Рано утром, когда Гуся вышла на кухню, ее ожидал совет старейшин: Галочка, Нина Васильевна, Вера Павловна, баба Катя и даже милиционерша Клавдия – она-то при чем?
Гуся стояла на пороге кухни, будто в ожидании приговора.
– Протрубила полный сбор, – немного смутившись, сказала Ниночка. – Садись, Ирка, садись. В ногах правды нет.
Гуся послушно опустилась на табурет.
– Ну что, бабоньки? – вздохнула Нина Васильевна. – Что будем делать?
– Рожать, чего делать! – первой откликнулась Клавдия. – Дети, они, конечно, сволочи, чего там. Все нервы истреплют, всю кровь высосут, чисто кровососы. Но ты, слышь, все же рожай. Будет кому на старости лет тебя обиходить. Ну и вообще.
– Я тоже «за», – тихо сказала Галочка. – Рожай, Ирочка! И я тоже думаю – надо. А вот никак не соберусь! Военный мой, – Галочка громко вздохнула, – ни мычит ни телится… Но так страшно остаться одной, Ир! Как подумаю…
Вступила баба Катя:
– Ой, девки, что вам сказать? Правильно Клавдия сказала: все дети – сволочи! Но и без них как-то… не по-людски. Баба должна родить, хоть одного, но родить! – И, всхлипнув, продолжила: – Вот мой Генка. Паразит, хуже нет. Страдание мое, сами знаете. Пьет, сучонок. Жене изменяет. А все равно! Как придет, как гляну на него! И ненавижу, и люблю до смерти! Хоть гад он, конечно, законченный, весь в отца! Все от него забрал, подчистую!

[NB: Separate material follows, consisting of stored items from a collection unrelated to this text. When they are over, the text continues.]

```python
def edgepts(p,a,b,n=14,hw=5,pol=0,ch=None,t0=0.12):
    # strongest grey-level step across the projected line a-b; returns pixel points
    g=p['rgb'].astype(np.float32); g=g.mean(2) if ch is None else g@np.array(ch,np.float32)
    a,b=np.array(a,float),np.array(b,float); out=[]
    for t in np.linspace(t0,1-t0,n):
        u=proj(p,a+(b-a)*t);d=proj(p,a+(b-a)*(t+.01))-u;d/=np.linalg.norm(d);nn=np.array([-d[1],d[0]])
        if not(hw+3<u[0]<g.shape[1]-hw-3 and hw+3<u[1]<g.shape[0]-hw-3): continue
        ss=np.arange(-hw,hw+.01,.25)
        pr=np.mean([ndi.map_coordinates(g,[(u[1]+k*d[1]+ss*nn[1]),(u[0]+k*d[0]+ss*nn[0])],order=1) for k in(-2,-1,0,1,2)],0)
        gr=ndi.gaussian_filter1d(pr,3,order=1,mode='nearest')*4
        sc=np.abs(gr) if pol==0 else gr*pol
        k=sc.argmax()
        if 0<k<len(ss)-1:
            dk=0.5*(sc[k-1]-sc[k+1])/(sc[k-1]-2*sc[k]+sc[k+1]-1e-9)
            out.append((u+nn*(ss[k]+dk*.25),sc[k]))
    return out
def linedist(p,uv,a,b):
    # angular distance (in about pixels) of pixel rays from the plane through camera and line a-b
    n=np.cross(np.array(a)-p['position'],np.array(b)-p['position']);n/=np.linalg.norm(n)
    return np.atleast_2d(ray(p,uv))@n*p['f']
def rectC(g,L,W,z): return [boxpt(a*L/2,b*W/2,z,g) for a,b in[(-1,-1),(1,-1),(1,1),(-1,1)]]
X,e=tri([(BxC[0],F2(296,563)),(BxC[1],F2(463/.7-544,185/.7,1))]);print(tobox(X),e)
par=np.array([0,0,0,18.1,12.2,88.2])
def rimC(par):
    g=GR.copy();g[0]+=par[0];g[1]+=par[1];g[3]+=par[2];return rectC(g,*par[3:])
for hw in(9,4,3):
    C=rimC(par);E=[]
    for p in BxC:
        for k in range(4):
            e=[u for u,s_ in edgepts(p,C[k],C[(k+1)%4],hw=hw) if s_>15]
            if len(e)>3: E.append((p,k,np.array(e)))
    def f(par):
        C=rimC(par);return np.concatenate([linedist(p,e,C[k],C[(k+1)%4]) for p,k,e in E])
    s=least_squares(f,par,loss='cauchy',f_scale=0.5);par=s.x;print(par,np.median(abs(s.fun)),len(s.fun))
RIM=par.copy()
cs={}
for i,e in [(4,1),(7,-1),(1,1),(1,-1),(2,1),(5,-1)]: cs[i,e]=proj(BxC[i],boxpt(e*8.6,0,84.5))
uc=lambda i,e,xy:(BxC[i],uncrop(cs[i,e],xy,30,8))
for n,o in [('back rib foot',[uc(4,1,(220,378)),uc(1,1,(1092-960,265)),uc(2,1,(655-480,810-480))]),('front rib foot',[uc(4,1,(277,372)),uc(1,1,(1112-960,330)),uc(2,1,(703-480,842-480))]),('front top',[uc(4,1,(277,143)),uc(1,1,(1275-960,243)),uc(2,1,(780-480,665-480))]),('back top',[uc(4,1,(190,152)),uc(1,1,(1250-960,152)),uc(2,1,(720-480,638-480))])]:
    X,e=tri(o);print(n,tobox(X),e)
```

Воцарилась такая тишина, что было слышно, как на окне елозит сонная осенняя муха.
– Вот смотрю я на вас, девки, – всхлипнула баба Катя. – Что с дитем, что бездетные! Только счастливых не вижу. Вот Нина наша – к примеру! Одна – и что? Сильно страдает? Красивая, модная, всегда при прическе! А почему? А потому что никто нервы не треплет, ни дети, ни муж. Живет как в раю – а все потому, что одна! А ты, Вер? Много ты счастья видела? Растила своего Гошку, лелеяла! И что? По сто раз на дню к почтовому ящику бегаешь, ждешь письма! И вроде хороший парень твой Гошка, не моему чета! Да что сравнивать? Училище окончил, на пианине играет, жену взял нормальную, дитенка родил. А толку, Вер? Ни его, ни внучка ты не видишь – где они и где ты? И в гости не зовут, и сами не едут. Сегодня опять не спала? Не возражай – сама вижу. Глаза красные и морда помятая! Ох, девки, не знаю… Не знаю я, что хорошо, а что плохо… Жизнь прожила, а не знаю…
– В общем так, девушки! – молчание прервала Вера Павловна. – Решать не нам, а Ирине. Ей виднее. Да она и сама все понимает! Что одна, что без помощи. – Вздохнув, Вера Павловна махнула рукой. – Здесь все ясно. И сложно будет, и горько, и себя будешь жалеть. И слез прольешь столько, что… Подушка промокнет. И все же подумай! Подумай, Иришка!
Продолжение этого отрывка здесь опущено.